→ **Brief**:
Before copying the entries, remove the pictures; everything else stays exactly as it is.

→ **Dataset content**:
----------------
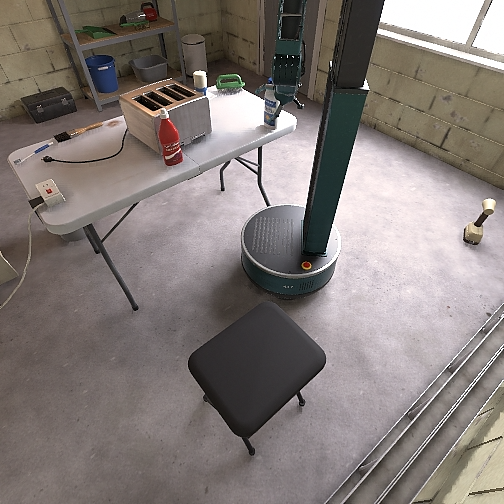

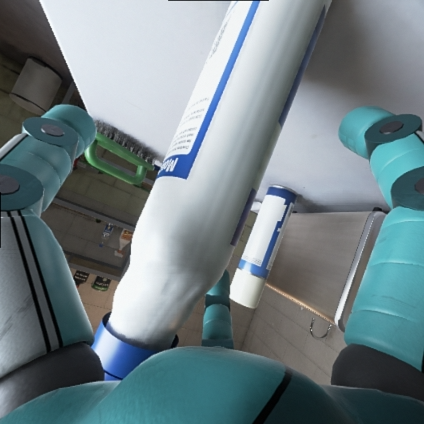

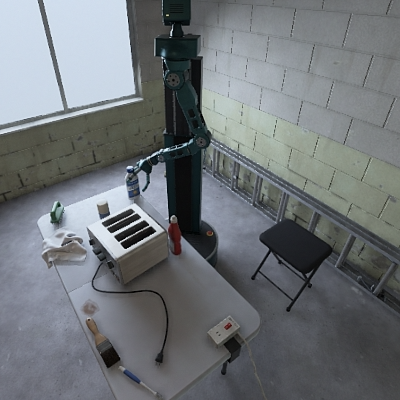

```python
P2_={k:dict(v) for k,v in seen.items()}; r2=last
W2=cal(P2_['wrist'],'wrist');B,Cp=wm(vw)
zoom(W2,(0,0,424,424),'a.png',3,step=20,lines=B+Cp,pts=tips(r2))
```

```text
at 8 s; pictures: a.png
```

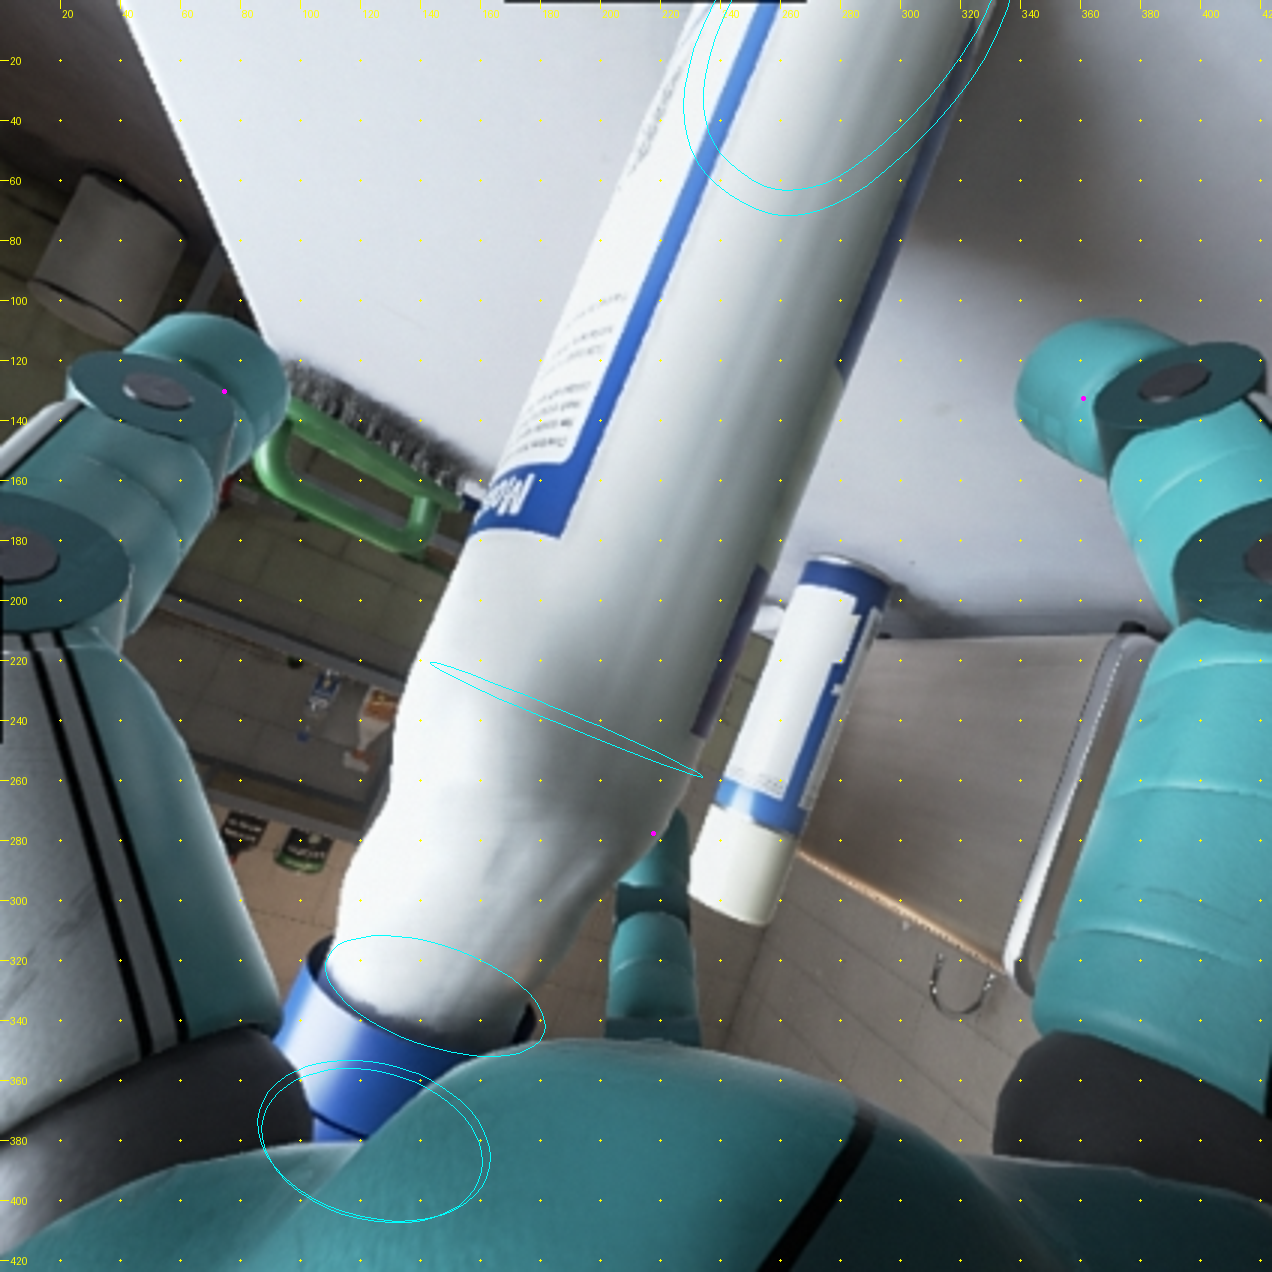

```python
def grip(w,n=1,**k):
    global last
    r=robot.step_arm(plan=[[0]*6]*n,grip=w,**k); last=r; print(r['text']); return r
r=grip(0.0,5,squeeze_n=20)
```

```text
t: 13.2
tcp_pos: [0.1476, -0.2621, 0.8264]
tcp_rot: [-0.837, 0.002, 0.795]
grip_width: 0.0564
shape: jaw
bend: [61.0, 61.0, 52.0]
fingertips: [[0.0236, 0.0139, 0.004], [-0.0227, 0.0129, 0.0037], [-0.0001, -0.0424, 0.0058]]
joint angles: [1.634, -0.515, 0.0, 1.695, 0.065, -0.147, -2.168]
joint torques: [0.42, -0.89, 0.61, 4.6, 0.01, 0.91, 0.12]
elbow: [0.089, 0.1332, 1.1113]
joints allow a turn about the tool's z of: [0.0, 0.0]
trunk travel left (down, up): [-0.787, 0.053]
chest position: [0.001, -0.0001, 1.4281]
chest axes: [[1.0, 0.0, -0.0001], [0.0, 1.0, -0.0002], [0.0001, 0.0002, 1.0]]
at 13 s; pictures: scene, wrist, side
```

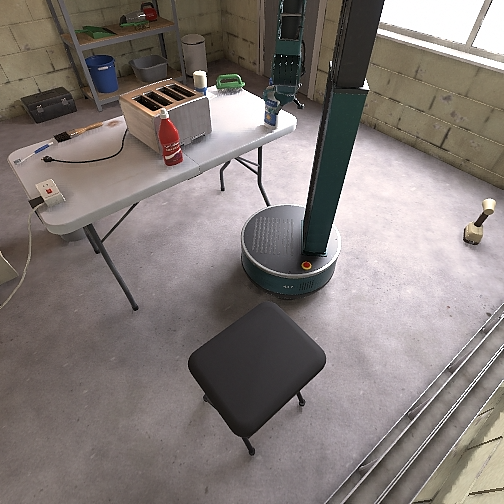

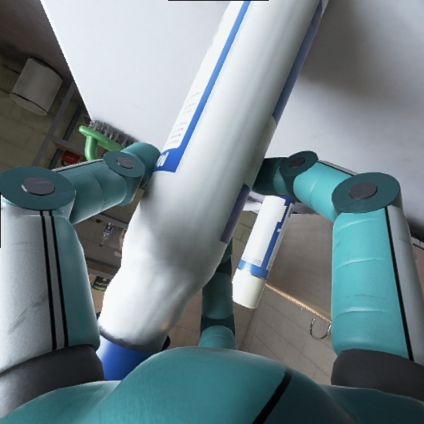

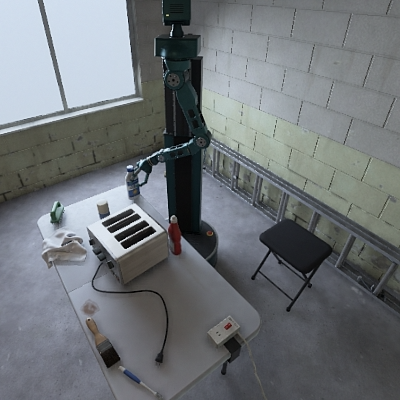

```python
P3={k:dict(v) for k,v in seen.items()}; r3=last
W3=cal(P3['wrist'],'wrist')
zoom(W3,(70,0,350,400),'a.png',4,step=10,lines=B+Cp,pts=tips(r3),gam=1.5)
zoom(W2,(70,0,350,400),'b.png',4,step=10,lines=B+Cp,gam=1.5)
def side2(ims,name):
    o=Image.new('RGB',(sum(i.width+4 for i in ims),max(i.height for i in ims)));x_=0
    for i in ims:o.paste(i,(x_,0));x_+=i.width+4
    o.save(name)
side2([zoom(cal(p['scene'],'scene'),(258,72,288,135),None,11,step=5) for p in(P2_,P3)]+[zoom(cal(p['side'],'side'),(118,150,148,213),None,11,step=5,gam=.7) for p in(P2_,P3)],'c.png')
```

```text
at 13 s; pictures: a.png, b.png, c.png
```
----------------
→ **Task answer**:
```python
P2_={k:dict(v) for k,v in seen.items()}; r2=last
W2=cal(P2_['wrist'],'wrist');B,Cp=wm(vw)
zoom(W2,(0,0,424,424),'a.png',3,step=20,lines=B+Cp,pts=tips(r2))
```

```text
at 8 s; pictures: a.png
```


```python
def grip(w,n=1,**k):
    global last
    r=robot.step_arm(plan=[[0]*6]*n,grip=w,**k); last=r; print(r['text']); return r
r=grip(0.0,5,squeeze_n=20)
```

```text
t: 13.2
tcp_pos: [0.1476, -0.2621, 0.8264]
tcp_rot: [-0.837, 0.002, 0.795]
grip_width: 0.0564
shape: jaw
bend: [61.0, 61.0, 52.0]
fingertips: [[0.0236, 0.0139, 0.004], [-0.0227, 0.0129, 0.0037], [-0.0001, -0.0424, 0.0058]]
joint angles: [1.634, -0.515, 0.0, 1.695, 0.065, -0.147, -2.168]
joint torques: [0.42, -0.89, 0.61, 4.6, 0.01, 0.91, 0.12]
elbow: [0.089, 0.1332, 1.1113]
joints allow a turn about the tool's z of: [0.0, 0.0]
trunk travel left (down, up): [-0.787, 0.053]
chest position: [0.001, -0.0001, 1.4281]
chest axes: [[1.0, 0.0, -0.0001], [0.0, 1.0, -0.0002], [0.0001, 0.0002, 1.0]]
at 13 s; pictures: scene, wrist, side
```




```python
P3={k:dict(v) for k,v in seen.items()}; r3=last
W3=cal(P3['wrist'],'wrist')
zoom(W3,(70,0,350,400),'a.png',4,step=10,lines=B+Cp,pts=tips(r3),gam=1.5)
zoom(W2,(70,0,350,400),'b.png',4,step=10,lines=B+Cp,gam=1.5)
def side2(ims,name):
    o=Image.new('RGB',(sum(i.width+4 for i in ims),max(i.height for i in ims)));x_=0
    for i in ims:o.paste(i,(x_,0));x_+=i.width+4
    o.save(name)
side2([zoom(cal(p['scene'],'scene'),(258,72,288,135),None,11,step=5) for p in(P2_,P3)]+[zoom(cal(p['side'],'side'),(118,150,148,213),None,11,step=5,gam=.7) for p in(P2_,P3)],'c.png')
```

```text
at 13 s; pictures: a.png, b.png, c.png
```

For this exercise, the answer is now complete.